Halle-Oppin (SAH) ::  „Luftrettung – Eine Frage der Zeit“ lautete der Titel des Symposiums, zu dem die HSD Hubschrauber Sonder Dienst Flugbetriebs GmbH & Co. KG, Partner in der Luftrettungsallianz TEAM DRF, am 8. Oktober 2004 am Flugplatz Halle/Oppin eingeladen hatte. In Fachvorträgen beleuchteten Experten Abläufe und Probleme des luftgebundenen Intensivtransports aus unterschiedlichen Gesichtspunkten. Themen waren die Geschichte der Luftrettung, medizinische Voraussetzungen des Intensivtransports, der luftgebundene Transport von polytraumatisierten und herzkranken Patienten, wirtschaftliche Aspekte der Luftrettung sowie flugspezifische Besonderheiten, wie zum Beispiel Wetter- und Landevoraussetzungen bei Tag- und Nachteinsätzen.
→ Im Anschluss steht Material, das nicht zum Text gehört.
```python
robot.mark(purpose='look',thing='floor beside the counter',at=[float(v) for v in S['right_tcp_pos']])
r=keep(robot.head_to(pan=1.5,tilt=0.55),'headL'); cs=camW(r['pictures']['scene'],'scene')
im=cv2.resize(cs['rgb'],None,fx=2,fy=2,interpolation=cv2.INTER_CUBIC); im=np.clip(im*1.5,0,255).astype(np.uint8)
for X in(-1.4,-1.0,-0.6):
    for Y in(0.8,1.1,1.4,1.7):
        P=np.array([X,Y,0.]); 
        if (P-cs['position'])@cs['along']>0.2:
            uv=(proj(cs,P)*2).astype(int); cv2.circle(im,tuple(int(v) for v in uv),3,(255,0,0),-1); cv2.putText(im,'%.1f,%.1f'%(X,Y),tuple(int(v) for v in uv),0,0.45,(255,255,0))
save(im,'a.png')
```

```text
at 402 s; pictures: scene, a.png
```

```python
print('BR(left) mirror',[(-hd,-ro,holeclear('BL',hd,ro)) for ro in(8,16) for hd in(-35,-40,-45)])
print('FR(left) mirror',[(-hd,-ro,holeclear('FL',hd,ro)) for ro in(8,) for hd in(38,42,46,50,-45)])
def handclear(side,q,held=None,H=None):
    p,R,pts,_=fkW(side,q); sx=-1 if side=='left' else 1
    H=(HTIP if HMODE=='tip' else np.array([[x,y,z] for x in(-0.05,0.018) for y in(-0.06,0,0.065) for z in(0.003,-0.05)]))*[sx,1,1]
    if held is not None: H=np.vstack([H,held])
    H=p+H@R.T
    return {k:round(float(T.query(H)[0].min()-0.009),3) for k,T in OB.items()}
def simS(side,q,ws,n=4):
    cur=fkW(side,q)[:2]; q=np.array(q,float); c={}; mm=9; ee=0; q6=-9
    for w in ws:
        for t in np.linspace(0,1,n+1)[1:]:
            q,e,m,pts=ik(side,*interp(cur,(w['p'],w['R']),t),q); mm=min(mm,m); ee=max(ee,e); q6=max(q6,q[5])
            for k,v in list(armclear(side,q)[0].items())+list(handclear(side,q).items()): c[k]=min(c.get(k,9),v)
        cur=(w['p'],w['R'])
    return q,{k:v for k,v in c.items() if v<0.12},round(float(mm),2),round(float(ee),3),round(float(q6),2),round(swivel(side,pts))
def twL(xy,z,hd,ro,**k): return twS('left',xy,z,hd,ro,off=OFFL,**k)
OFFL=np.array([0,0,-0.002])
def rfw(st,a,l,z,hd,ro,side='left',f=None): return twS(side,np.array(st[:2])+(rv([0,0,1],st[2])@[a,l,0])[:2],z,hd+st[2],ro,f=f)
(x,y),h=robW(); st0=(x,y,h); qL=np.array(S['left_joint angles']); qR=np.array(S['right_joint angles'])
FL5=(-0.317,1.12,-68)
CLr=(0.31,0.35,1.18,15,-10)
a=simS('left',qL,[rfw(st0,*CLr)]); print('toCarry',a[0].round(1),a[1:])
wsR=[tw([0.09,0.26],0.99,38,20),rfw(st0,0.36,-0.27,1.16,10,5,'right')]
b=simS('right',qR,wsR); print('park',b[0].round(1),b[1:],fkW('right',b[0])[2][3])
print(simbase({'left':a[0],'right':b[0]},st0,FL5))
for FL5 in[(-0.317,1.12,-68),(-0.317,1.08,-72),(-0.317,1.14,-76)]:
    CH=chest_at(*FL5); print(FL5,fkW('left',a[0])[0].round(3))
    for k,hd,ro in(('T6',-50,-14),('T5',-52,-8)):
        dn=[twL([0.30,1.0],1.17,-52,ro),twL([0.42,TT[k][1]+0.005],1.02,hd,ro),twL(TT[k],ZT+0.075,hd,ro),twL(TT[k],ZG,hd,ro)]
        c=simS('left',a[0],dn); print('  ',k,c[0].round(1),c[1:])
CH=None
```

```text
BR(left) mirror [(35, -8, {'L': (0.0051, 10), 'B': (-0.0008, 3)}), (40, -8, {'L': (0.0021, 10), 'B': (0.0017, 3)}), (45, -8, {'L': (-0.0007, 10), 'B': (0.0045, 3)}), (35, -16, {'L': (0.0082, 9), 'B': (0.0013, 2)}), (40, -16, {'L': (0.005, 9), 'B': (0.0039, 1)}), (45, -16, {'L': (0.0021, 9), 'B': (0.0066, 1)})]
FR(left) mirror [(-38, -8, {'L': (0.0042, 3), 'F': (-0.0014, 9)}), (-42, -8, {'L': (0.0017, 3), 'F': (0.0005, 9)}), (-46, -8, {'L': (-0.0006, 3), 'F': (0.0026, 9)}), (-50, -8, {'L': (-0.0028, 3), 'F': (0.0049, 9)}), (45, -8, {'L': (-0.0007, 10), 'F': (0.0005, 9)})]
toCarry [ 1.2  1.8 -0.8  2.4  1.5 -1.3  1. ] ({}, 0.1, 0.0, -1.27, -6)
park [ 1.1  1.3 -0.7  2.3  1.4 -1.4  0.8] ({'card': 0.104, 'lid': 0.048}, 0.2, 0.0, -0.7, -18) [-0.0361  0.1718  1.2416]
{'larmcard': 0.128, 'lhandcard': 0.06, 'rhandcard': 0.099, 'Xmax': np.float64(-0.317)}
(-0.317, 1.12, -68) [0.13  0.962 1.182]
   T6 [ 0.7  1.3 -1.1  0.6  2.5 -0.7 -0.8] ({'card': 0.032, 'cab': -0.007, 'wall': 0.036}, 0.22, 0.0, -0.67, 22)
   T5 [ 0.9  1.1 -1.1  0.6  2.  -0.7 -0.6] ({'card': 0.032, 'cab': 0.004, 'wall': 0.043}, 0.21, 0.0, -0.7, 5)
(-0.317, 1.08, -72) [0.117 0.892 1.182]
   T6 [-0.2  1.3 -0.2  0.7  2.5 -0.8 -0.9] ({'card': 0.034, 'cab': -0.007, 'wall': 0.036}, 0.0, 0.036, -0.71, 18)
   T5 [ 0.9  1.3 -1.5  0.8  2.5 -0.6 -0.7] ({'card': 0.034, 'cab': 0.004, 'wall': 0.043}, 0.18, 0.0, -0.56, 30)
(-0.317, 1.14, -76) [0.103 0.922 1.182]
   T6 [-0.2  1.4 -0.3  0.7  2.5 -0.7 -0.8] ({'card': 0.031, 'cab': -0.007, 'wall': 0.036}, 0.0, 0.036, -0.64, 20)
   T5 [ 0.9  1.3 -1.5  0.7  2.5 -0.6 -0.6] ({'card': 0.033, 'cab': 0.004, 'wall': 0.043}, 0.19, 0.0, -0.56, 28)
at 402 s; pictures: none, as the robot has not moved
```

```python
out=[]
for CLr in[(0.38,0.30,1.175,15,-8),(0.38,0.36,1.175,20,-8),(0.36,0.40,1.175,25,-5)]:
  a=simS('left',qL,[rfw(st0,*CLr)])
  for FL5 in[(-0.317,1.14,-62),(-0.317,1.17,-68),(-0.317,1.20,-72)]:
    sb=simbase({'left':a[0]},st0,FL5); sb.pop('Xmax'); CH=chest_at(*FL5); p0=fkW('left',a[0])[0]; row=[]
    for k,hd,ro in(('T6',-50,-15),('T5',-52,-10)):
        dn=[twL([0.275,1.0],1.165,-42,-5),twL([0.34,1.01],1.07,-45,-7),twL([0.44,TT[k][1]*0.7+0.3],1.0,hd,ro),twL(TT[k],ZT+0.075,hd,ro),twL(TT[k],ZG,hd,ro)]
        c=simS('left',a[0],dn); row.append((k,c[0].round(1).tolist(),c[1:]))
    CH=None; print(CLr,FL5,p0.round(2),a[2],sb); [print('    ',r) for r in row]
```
Referenten waren die beiden leitenden Hubschraubernotärzte in Halle, Dr. Thomas Krechlok von der Klinik für Anästhesiologie, Intensiv- und Notfallmedizin an den Berufsgenossenschaftlichen Kliniken Halle Bergmannstrost und Dr. Hendrik Liedtke von der Universitätsklinik für Anästhesiologie und operative Intensivmedizin der Martin-Luther-Universität Halle-Wittenberg, sowie Dr. Rainer Löb von der Klinik für Anästhesiologie und operative Intensivmedizin der St. Barbara-Klinik in Hamm-Heesen und HSD-Pilot und Stationsleiter Norbert Ebbighausen.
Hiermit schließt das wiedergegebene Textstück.